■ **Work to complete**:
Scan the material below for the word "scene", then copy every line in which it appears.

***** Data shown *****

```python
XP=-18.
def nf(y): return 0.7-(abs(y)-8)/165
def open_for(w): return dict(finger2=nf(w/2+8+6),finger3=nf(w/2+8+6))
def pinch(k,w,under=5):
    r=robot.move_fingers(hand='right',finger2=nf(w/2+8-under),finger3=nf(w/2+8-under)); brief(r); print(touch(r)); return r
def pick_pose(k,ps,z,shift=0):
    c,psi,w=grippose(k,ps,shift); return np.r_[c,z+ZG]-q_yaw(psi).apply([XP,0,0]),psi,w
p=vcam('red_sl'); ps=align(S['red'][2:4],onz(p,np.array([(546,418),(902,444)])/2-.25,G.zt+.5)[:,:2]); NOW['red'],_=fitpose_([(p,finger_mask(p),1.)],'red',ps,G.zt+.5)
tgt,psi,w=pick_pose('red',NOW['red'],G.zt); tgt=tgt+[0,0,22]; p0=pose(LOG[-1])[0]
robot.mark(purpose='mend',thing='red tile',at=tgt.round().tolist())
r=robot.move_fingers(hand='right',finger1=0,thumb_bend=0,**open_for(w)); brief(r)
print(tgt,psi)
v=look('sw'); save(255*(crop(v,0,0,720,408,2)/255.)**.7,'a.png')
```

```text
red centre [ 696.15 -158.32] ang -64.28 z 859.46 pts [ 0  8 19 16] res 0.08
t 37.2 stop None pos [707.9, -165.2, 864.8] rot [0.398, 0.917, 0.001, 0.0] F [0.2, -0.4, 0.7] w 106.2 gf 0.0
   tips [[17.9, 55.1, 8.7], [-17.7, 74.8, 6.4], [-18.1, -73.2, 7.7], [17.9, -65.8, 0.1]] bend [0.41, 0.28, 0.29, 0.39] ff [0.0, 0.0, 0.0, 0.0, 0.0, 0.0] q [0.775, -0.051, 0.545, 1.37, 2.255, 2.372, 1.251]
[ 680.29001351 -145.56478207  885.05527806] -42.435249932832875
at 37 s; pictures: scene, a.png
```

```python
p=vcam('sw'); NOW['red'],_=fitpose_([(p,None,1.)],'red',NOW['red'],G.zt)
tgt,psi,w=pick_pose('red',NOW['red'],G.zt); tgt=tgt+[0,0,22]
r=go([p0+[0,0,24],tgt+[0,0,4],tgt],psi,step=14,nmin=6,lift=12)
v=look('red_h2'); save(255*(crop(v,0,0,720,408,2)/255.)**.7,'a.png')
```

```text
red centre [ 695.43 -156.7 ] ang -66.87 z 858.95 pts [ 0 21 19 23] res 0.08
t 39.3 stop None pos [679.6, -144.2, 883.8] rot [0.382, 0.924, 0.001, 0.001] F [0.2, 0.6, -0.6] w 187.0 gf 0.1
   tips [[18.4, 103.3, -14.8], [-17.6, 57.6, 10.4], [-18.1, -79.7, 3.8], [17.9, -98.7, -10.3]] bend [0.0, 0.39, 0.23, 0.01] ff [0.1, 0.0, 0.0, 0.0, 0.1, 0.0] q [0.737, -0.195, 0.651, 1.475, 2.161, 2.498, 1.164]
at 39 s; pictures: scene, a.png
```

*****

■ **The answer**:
at 37 s; pictures: scene, a.png
at 39 s; pictures: scene, a.png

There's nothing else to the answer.